The US President’s ‘deal of the century’ was conspicuous by its absence from the Warsaw summit. That is except for confirmation from US special envoy Jared Kushner that US President Donald Trump’s ‘peace plan’ “won’t be based on past international understanding such as the 2002 Saudi initiative, which the international community and the Palestinians have long touted as the basis of a two-state solution.”

“I think it was a great initiative, in 2002 when it was done, but it hasn’t produced peace, so if that was the framework under which something would be accomplished then I think that would have been accomplished a long time ago, and then I wouldn’t be doing the duty I’m doing right now to try to bring the people together,” Kushner reportedly said behind closed doors at the Warsaw summit. His words were leaked to the Israeli media.

This begs the question of the Arabs, Whatever happened to the Arab Peace Initiative? The now 17 year-old deal, based on Israel returning occupied Palestinian and other Arab land for full normalisation has been quietly dropped. Instead, normalisation with Israel is in full swing, while Israel continues to occupy Palestinian, Lebanese and Syrian land while facing no pressure to withdraw. It is also moving to annex the West Bank and to seek American recognition of its ‘sovereignty’ over the Syrian Golan Heights.

With the Israeli elections now only weeks away, Netanyahu must have sat back in his seat on the plane home feeling like a king and thinking the photo ops with Arab ministers would help his campaign. However, as he looked down from his aeroplane window, he would have again have seen a land where the Palestinian Arabs make up the majority of those that inhabit historic Palestine. 

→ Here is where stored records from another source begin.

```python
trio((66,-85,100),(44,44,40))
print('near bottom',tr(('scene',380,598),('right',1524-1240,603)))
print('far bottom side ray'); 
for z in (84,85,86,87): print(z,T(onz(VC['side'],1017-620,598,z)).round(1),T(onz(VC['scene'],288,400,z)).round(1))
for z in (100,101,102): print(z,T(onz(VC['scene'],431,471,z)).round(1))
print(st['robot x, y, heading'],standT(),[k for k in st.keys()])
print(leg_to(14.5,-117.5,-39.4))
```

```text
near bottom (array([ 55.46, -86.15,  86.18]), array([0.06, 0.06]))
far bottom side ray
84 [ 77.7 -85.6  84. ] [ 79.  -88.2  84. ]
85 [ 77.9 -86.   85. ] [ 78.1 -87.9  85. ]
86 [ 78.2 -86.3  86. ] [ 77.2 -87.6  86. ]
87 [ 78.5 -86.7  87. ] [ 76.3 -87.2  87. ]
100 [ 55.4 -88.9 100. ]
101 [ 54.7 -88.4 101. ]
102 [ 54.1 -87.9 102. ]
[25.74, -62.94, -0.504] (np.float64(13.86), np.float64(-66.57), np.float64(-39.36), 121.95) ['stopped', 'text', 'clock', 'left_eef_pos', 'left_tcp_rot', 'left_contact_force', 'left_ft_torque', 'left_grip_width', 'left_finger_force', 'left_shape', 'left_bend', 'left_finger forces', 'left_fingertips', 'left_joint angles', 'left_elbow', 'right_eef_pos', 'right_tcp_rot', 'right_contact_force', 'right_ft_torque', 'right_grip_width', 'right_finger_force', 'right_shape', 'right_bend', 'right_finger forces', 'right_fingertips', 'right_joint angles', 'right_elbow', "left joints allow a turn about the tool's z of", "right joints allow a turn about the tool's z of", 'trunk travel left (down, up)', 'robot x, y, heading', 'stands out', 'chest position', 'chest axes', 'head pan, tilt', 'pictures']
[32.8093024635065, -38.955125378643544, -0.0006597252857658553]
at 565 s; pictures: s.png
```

While he controls every aspect of their lives but denies them their inalienable rights, he will not bring peace to now minority Jewish Israelis. The path to peace is not through normalising with the Arabs. It is through accepting the existence of the Palestinians in their historic homeland, treating them as equals and welcoming those refugees, that wish to return to their homes in peace, with open arms.